Adelante! Esta ouvi de um companheiro de bar: não deves estar à frente de tua época. Era marqueteiro et pour cause. Não é bom que um marqueteiro esteja à frente de sua época. Se estiver, não será entendido pelos seus conterrâneos e perderá clientes. De minha parte, sempre procurei ler os autores que pensaram à frente de seus coetâneos. A meu modo, sempre estive à frente dos meus. Quando estava em moda ser comunista, eu há muito criticava os comunistas. Fui católico, é verdade. Mas isto foi um acidente de percurso, do qual eu não estava imune, e do qual libertei-me tão logo comecei a ler a Bíblia.

É frase que concorre forte ao Nobel das frases idiotas. Claro que este companheiro de boteco não esquentou muito banco em minha mesa. Esta assertiva é a mais cabal negação de todo avanço na história, na ciência e no conhecimento. Não fossem os homens que pensaram adiante de sua época, viveríamos ainda na Idade Média.

Para concluir, esta outra, safadérrima: o hábito de perguntar por quê arruinou o mundo. É de autoria do padre Padre Pio de Pietrelcina, sacerdote católico italiano, elevado a santo pela Igreja Católica e objeto de particular veneração do Aiatolavo de Carvalho, outro ao qual deve incomodar muito o hábito de perguntar por quê.

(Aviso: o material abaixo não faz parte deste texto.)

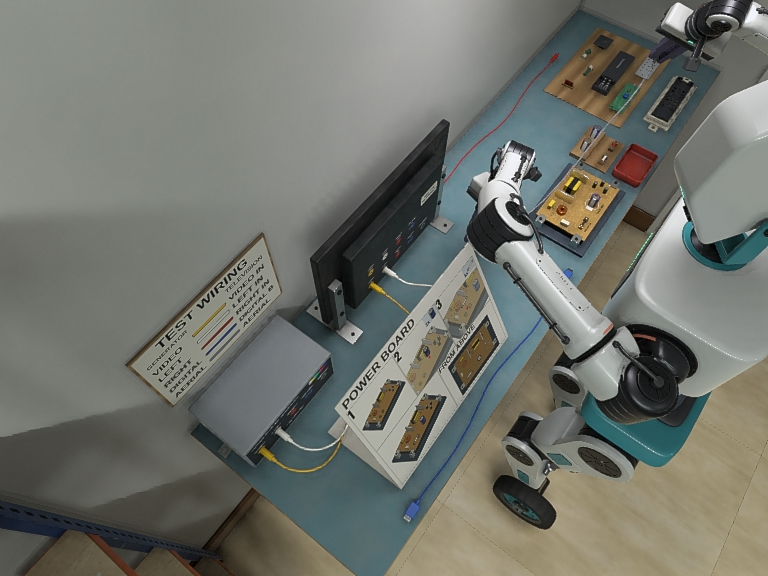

Era malandro desde pequeno, quando se tornou amigo do seu anjo da guarda, a quem recorria muitas vezes para auxiliá-lo no seu trajeto nos caminhos do Evangelho. E eu que não sabia que até os anjinhos da guarda conheciam os Evangelhos. Vai ver que tinham aulas de catecismo nas alturas. Conta a história que ele recomendava muitas vezes as pessoas a recorrerem ao seu anjo da guarda, estreitando assim a intimidade dos fiéis para com aquele que viria a ser o primeiro sacerdote da história da igreja a receber os estigmas do Cristo do Calvário.

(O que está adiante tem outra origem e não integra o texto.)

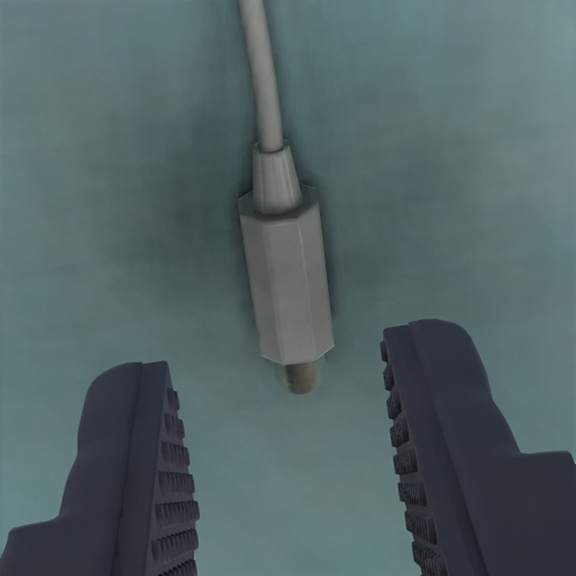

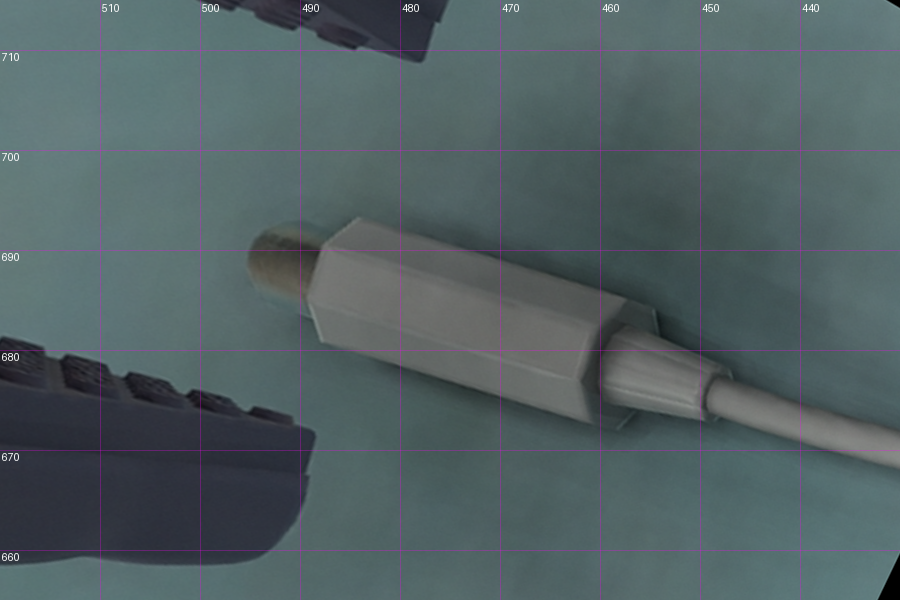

Aos 23 anos teve seu primeiro estigma, tinha o dom da bilocação e era muito milagreiro. Já que falei em aviões, relato um de seus milagres. O personagem é um piloto americano de bombardeiro durante a Segunda Guerra e devoto do padre Pio, que o salvou nos ares.

"O avião estava voando para o aeroporto onde ia pousar depois de descarregar suas bombas. Mas o avião foi danificado por um avião de caça japonês. "O avião" - disse o filho - explodiu antes que a tripulação tivesse a chance de saltar com o pára-quedas. Eu só tive sucesso saindo do avião. Eu não sei como eu fiz. Eu tentei abrir o pára-quedas, mas eu não tive sucesso fazendo isto.

Então eu teria me esmagado no chão se eu não tivesse recebido a ajuda de um frade que me apareceu no ar. Ele tinha uma barba branca, ele me levou em seus braços e me colocou suavemente no aeroporto. Você imagina, que tipo de surpresa eu tive, isto retirou minha fala.

Ninguém acreditava em mim, mas por causa de minha presença todo mundo teve que acreditar. Eu reconheci o frade que salvou minha vida quando, depois de alguns dias me deram licença e eu fui para casa. Eu vi o monge nas fotografias de minha mãe. Ela me falou que tinha pedido para Padre Pio que cuidasse de mim".

Quanto à tripulação, que se lixe. Não eram devotos do santo padre. Explodiram com o avião. Este é o paradoxo de todos os milagres aéreos. Por que? Ora, padre Pio detesta esta perguntinha.

Era homem que sabia do que falava. Nesta pergunta reside a origem de todas as heresias e a libertação do homem de dogmas absurdos. Todo religioso a detesta.

Se o leitor conhece outras perguntinhas deste teor, favor enviar para minha coleção.